My attempt (it works when I run it in my head :-):

  const uint numBits = 3*numPieces;
  const u64 lowBits = ((1ULL << numBits)-1);
  const u64 highBits = lowBits << numBits;

  // Flip around horizontal axis
  flippedIndex = index ^ 4;

  // Flip around vertical axis
  flippedIndex = index ^ 2;

  // Flip around diagonal axis
  flippedIndex = (index & highBits) | ((index & lowBits) ^ lowBits) ^ ((index & highBits) >> numBits))

Edit: my last one ain't right

Yeah, the diagonal flip is really the whole point of the problem. Horizontal and vertical are just warm-ups.

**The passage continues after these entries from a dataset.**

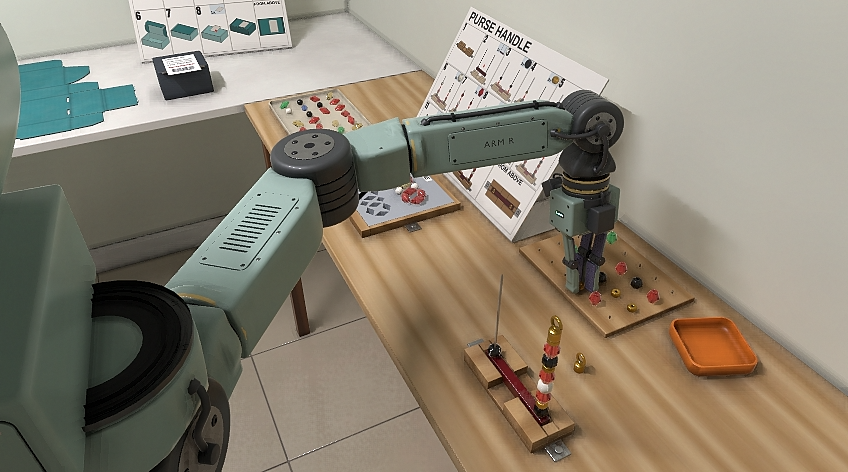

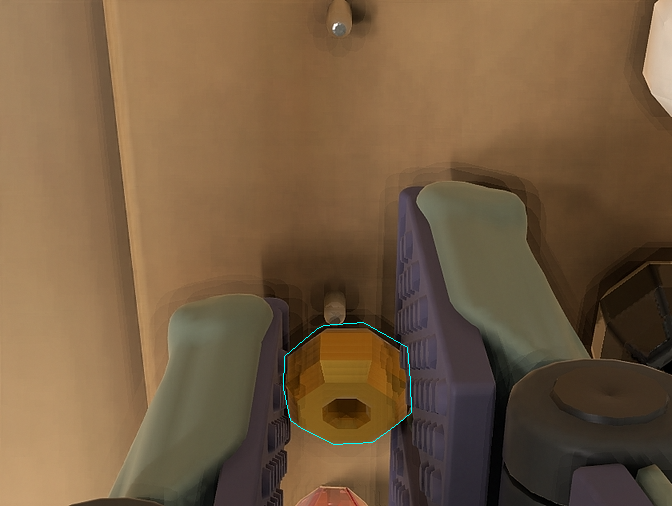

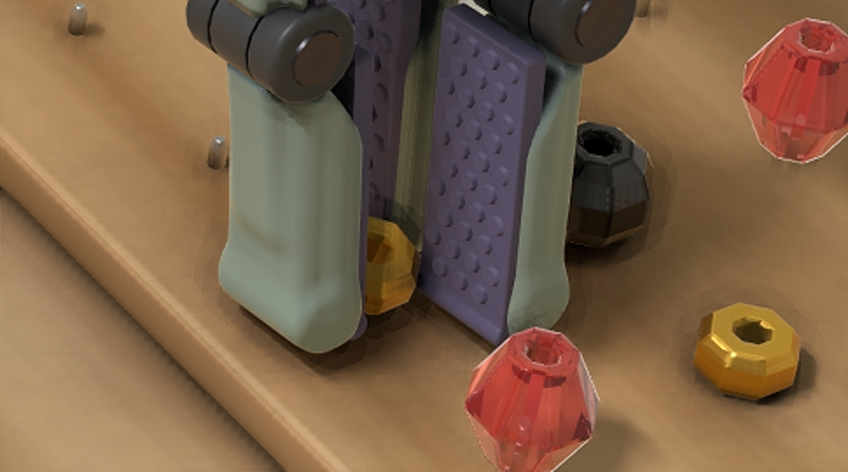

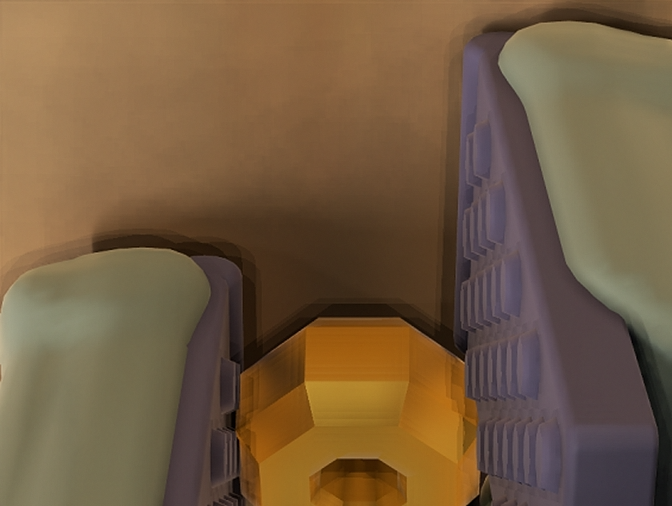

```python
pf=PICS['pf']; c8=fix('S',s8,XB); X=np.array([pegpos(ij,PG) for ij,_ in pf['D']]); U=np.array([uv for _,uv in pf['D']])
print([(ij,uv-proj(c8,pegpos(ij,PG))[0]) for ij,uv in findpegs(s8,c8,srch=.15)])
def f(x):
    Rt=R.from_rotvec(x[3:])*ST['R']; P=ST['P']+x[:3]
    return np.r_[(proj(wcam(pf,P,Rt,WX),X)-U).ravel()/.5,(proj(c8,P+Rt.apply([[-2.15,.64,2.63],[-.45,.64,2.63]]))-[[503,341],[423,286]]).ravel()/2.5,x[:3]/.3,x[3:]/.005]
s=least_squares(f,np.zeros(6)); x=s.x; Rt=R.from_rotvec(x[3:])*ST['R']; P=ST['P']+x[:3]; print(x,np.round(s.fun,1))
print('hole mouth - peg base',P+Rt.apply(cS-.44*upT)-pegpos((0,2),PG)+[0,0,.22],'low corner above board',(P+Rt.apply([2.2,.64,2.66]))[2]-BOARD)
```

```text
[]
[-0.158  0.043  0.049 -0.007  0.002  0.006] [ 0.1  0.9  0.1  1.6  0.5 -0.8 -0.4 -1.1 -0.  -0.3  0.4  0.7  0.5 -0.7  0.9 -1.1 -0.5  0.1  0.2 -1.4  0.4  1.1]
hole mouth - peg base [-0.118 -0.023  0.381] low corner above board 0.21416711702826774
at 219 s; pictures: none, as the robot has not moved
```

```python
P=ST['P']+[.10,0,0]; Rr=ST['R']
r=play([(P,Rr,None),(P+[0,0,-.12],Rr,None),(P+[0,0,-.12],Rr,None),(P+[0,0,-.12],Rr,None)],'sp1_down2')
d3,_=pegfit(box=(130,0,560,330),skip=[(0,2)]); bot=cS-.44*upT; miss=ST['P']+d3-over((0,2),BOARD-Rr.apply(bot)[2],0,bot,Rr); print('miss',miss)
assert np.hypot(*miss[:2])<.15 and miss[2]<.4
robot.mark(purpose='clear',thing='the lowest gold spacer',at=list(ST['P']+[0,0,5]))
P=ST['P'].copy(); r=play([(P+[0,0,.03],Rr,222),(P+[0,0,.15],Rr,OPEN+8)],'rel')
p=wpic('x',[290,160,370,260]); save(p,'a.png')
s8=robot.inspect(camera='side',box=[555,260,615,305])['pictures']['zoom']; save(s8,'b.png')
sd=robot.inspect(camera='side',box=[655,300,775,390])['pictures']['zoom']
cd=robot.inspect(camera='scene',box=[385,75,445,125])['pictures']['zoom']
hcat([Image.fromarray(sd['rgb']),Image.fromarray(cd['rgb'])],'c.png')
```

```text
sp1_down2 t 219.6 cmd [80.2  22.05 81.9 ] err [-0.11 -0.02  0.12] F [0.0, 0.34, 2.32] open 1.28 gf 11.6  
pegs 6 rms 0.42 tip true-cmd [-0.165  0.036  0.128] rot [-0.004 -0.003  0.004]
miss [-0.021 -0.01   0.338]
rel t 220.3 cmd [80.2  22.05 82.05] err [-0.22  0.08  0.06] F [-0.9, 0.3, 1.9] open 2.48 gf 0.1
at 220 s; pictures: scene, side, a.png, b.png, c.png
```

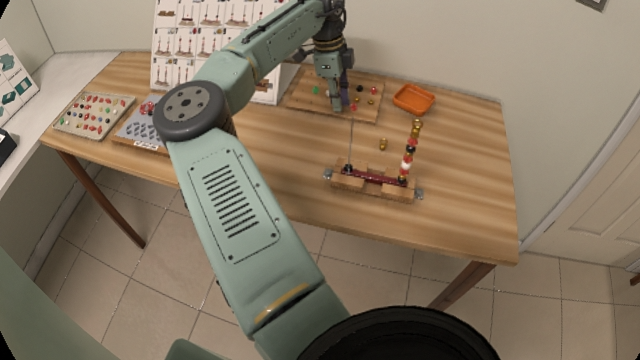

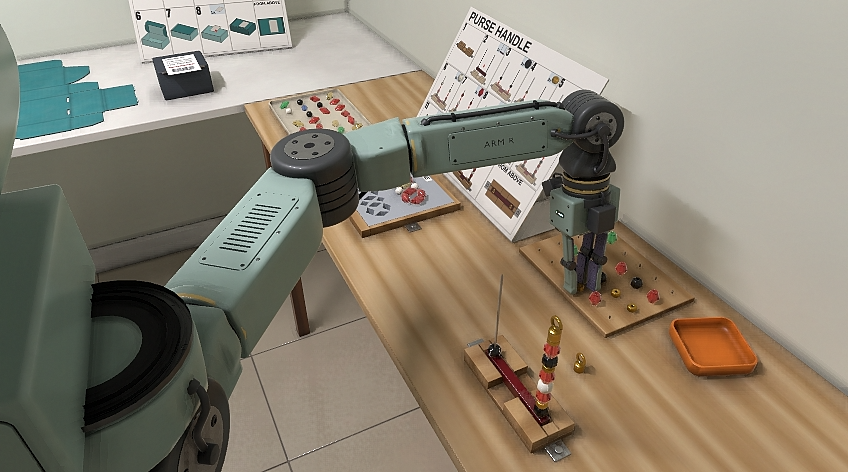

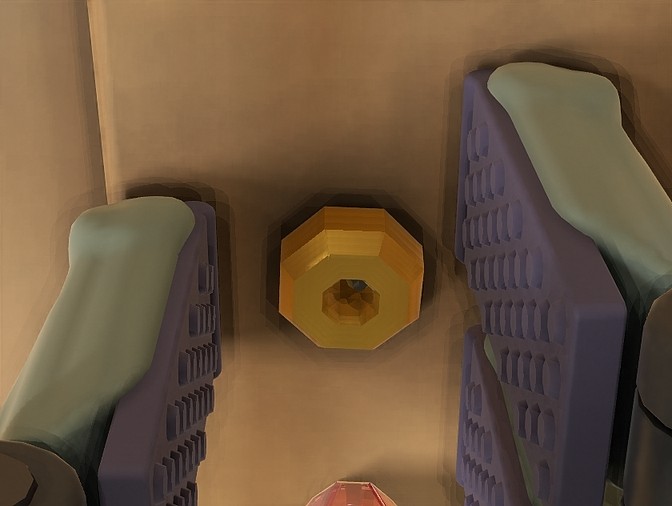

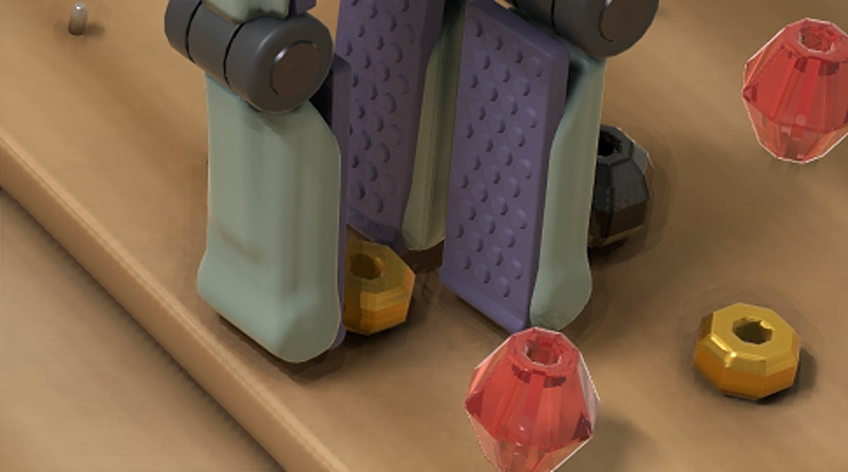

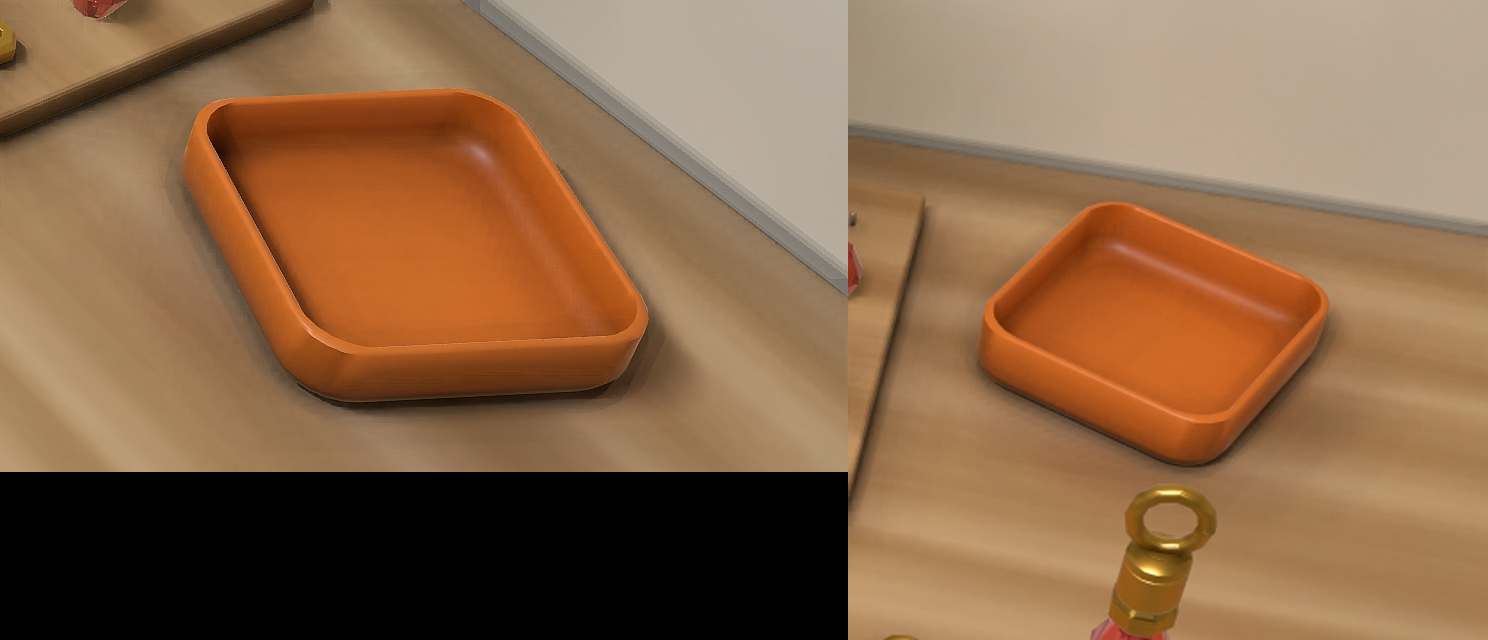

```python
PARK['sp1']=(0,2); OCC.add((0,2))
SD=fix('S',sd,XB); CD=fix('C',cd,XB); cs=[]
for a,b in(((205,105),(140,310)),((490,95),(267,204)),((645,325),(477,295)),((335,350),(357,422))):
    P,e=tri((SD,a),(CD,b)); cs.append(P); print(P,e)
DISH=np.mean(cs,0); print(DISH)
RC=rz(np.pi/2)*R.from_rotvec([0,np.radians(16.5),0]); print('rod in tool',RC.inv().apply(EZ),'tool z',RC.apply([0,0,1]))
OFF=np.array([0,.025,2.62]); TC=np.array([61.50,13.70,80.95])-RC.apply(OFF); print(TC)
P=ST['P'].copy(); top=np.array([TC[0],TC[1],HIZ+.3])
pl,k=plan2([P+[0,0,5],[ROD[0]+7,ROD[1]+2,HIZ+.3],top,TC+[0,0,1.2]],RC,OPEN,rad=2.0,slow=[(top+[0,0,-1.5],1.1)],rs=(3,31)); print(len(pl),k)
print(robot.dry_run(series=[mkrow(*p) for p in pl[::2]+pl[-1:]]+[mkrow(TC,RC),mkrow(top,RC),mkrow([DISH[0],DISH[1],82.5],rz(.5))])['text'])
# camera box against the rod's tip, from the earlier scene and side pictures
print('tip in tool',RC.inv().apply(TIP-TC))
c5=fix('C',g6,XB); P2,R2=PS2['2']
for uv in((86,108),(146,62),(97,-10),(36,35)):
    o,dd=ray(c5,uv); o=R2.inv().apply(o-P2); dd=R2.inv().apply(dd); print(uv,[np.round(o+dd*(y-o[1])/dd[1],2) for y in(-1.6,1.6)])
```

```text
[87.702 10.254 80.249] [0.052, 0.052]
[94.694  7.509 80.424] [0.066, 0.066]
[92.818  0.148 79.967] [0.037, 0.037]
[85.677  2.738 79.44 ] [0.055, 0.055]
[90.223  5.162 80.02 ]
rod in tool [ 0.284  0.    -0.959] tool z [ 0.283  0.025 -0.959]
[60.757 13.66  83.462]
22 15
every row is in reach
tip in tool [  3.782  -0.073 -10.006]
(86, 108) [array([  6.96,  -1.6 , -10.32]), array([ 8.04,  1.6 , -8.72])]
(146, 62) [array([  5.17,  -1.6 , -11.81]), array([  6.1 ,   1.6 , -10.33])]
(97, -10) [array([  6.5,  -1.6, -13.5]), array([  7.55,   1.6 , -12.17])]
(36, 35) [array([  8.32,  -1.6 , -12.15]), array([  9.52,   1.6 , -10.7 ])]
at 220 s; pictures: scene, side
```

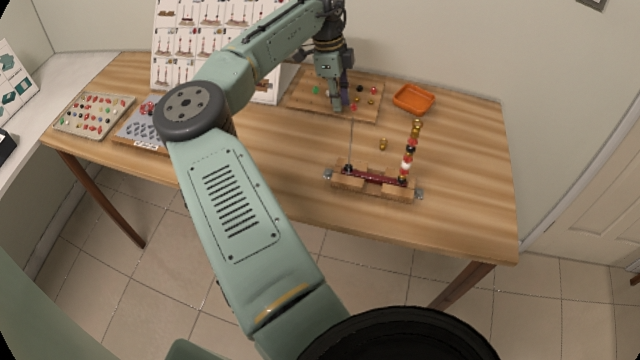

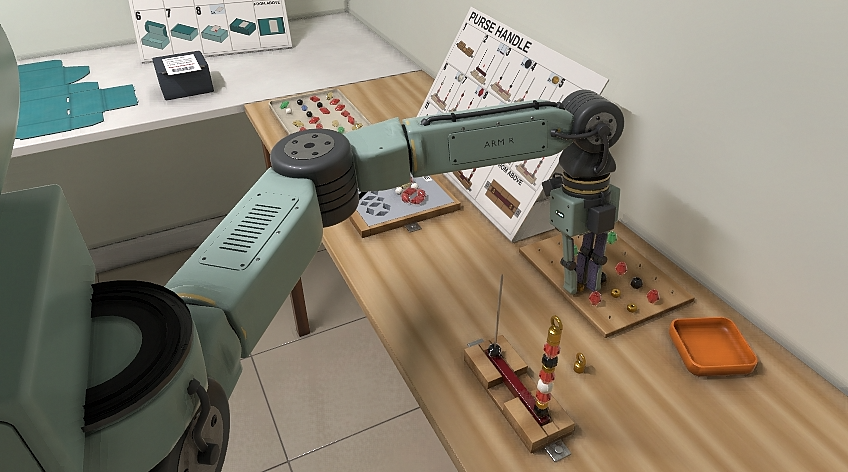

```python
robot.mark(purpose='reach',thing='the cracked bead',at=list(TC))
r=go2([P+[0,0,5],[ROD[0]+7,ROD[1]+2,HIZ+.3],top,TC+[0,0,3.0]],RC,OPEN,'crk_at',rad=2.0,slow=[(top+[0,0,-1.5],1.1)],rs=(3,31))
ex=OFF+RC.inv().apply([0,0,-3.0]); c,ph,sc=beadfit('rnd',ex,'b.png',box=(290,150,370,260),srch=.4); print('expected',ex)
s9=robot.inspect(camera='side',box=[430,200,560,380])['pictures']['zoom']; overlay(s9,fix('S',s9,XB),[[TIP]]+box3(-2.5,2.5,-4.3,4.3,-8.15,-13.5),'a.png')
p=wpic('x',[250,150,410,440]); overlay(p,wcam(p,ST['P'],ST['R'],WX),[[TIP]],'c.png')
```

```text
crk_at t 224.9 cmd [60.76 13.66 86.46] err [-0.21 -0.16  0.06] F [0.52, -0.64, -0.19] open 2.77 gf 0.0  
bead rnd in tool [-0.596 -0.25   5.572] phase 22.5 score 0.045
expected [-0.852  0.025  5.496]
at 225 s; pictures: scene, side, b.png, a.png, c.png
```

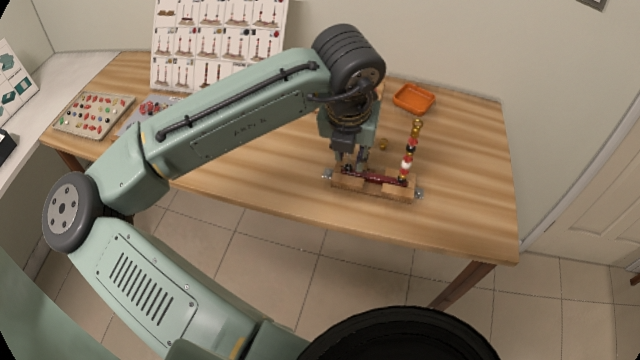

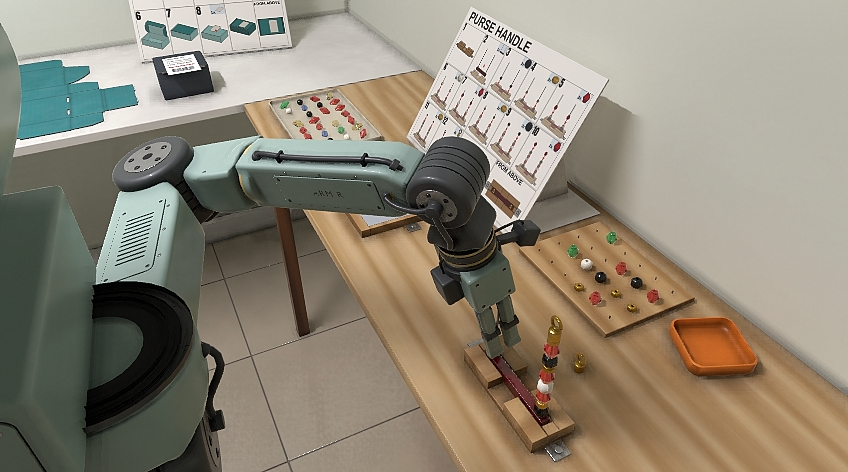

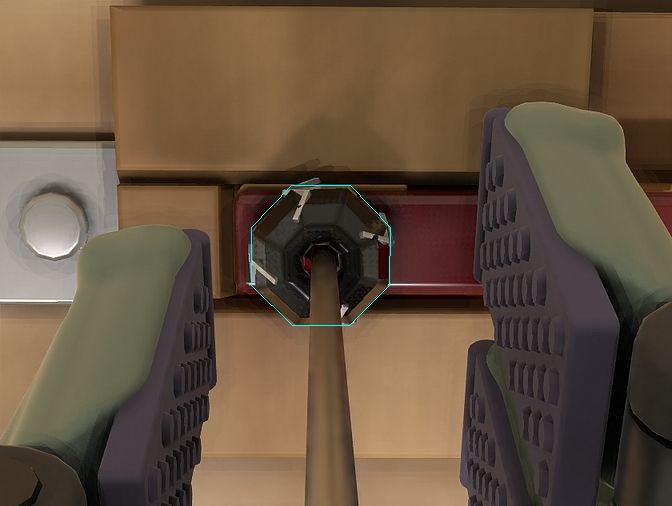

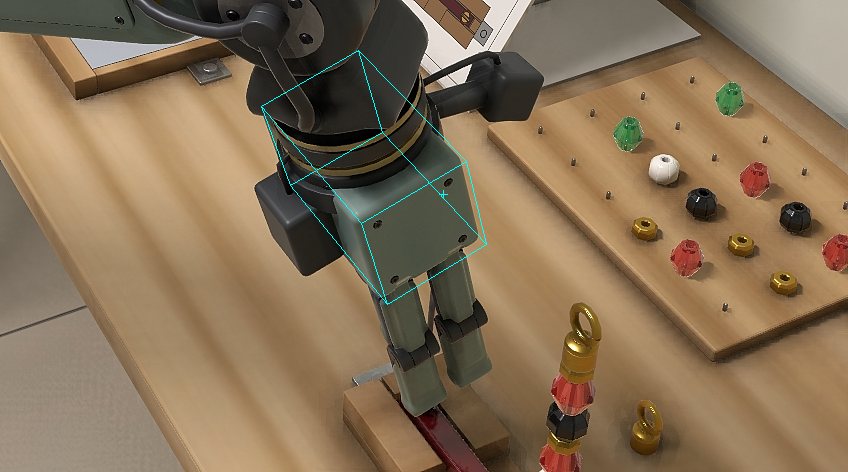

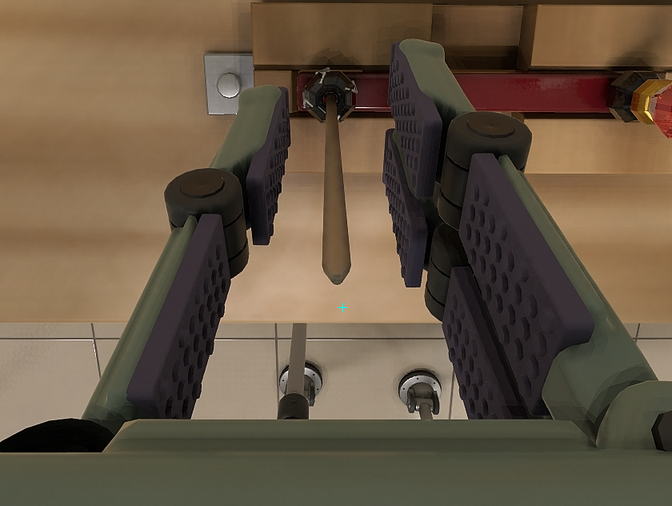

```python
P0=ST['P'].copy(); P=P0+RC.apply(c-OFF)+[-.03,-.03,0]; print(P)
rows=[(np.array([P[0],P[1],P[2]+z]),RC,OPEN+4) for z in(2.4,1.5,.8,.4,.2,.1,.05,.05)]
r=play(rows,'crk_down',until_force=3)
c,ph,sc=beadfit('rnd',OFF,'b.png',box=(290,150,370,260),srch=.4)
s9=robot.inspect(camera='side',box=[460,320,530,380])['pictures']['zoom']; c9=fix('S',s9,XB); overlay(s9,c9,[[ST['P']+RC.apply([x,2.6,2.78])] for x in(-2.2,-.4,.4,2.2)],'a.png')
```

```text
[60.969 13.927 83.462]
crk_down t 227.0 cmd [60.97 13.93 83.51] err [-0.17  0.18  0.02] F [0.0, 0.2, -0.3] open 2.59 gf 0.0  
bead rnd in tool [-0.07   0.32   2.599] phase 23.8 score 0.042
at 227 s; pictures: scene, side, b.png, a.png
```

  const uint numBits = 3*numPieces;
  const u64 lowBits  = ((1ULL << numBits)-1);
  const u64 highBits = lowBits << numBits;
  const u64 allFours = 04040404040404040404;
  const u64 allTwos  = 02020202020202020202;

  // Flip around horizontal axis
  flippedIndex = index ^ (allFours & lowBits);
  
  // Flip around vertical axis
  flippedIndex = index ^ (allTwos & lowBits);

Is my fix for the first two, but, as you point out, they're significantly easier.

The patterns are pretty neat, but I can't figure out how they result in any sort of rule for diagonal flipping.

The spirit of your answer is correct, but the code won't quite work the way the problem was stated. allFours should actually be 4444... and the same for allTwos. This way, it doesn't matter whether you keep the high and low bits together as I described or just concatenate the piece indices. Correct choices of the lowBits and highBits masks will handle the difference.